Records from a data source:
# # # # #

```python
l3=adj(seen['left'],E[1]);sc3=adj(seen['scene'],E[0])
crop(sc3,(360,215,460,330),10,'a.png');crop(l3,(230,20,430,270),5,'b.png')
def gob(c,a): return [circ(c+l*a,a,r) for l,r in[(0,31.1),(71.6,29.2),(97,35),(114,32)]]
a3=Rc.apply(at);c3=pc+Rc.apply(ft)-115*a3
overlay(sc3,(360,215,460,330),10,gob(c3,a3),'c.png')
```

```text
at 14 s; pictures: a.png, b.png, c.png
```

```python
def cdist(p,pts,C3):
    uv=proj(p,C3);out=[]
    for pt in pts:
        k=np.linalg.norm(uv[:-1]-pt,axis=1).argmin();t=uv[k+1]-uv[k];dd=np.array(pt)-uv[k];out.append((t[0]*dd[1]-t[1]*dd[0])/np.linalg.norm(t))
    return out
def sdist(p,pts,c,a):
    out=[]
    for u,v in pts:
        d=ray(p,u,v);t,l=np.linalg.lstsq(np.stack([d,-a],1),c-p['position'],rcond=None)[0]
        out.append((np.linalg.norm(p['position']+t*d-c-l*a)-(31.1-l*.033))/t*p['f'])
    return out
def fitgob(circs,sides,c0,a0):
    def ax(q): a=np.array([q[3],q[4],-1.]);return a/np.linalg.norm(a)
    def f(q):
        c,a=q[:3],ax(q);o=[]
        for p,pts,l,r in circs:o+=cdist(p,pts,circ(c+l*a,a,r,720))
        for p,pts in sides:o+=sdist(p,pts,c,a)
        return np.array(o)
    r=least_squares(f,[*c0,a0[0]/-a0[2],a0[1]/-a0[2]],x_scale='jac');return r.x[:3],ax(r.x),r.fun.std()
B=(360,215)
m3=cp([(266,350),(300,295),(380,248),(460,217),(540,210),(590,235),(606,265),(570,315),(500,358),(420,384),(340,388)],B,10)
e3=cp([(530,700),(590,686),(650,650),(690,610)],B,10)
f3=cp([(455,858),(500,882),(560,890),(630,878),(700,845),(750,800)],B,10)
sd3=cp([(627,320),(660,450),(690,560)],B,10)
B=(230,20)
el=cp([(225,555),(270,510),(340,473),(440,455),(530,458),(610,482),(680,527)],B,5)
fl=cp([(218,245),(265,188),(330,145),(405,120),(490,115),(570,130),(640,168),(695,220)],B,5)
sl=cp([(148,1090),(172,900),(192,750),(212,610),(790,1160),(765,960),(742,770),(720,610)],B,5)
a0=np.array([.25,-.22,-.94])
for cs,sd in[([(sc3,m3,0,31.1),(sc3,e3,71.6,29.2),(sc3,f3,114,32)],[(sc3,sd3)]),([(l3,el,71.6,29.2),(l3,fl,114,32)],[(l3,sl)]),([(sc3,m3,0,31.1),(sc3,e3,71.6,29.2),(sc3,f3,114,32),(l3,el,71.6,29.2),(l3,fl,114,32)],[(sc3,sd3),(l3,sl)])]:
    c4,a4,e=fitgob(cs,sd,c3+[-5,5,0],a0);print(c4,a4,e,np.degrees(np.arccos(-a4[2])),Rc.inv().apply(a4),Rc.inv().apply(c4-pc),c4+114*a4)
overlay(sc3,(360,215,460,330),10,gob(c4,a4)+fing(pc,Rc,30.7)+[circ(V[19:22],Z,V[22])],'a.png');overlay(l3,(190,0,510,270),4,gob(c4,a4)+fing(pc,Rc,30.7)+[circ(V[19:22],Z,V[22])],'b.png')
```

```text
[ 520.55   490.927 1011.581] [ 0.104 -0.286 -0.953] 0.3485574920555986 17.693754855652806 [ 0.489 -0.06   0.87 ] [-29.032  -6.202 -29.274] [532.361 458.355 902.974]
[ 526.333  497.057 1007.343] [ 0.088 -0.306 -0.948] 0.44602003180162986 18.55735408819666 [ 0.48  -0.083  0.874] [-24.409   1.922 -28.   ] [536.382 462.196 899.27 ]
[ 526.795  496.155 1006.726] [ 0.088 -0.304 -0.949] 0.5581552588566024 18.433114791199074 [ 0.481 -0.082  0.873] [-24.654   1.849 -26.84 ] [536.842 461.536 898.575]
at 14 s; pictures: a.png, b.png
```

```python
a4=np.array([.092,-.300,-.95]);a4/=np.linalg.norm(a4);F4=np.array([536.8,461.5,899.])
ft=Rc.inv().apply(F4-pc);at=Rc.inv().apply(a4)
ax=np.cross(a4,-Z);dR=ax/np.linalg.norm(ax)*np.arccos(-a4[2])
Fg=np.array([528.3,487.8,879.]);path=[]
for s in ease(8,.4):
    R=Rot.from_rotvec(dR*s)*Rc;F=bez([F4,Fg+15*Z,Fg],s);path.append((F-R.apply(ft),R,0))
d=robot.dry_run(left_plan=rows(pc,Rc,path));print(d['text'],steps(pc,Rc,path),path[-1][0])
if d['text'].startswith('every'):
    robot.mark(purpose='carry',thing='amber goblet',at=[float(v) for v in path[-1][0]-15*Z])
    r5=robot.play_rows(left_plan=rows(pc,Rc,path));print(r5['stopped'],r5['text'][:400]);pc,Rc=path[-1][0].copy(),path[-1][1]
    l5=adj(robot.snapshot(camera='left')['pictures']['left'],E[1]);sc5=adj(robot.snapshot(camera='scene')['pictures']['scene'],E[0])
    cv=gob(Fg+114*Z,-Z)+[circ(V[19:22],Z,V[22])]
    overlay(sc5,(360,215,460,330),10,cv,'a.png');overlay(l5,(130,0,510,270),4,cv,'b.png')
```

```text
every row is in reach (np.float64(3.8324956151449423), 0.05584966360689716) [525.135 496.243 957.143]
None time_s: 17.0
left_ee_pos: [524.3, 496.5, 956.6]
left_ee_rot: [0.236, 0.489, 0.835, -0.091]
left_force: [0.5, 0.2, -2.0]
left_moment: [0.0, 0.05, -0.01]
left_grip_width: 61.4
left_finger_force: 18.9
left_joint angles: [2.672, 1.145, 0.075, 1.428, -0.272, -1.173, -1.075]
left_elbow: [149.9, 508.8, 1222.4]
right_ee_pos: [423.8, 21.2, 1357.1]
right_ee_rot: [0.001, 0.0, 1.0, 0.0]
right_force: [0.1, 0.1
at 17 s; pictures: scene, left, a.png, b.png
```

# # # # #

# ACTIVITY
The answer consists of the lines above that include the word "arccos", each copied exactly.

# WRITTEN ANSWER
    c4,a4,e=fitgob(cs,sd,c3+[-5,5,0],a0);print(c4,a4,e,np.degrees(np.arccos(-a4[2])),Rc.inv().apply(a4),Rc.inv().apply(c4-pc),c4+114*a4)
ax=np.cross(a4,-Z);dR=ax/np.linalg.norm(ax)*np.arccos(-a4[2])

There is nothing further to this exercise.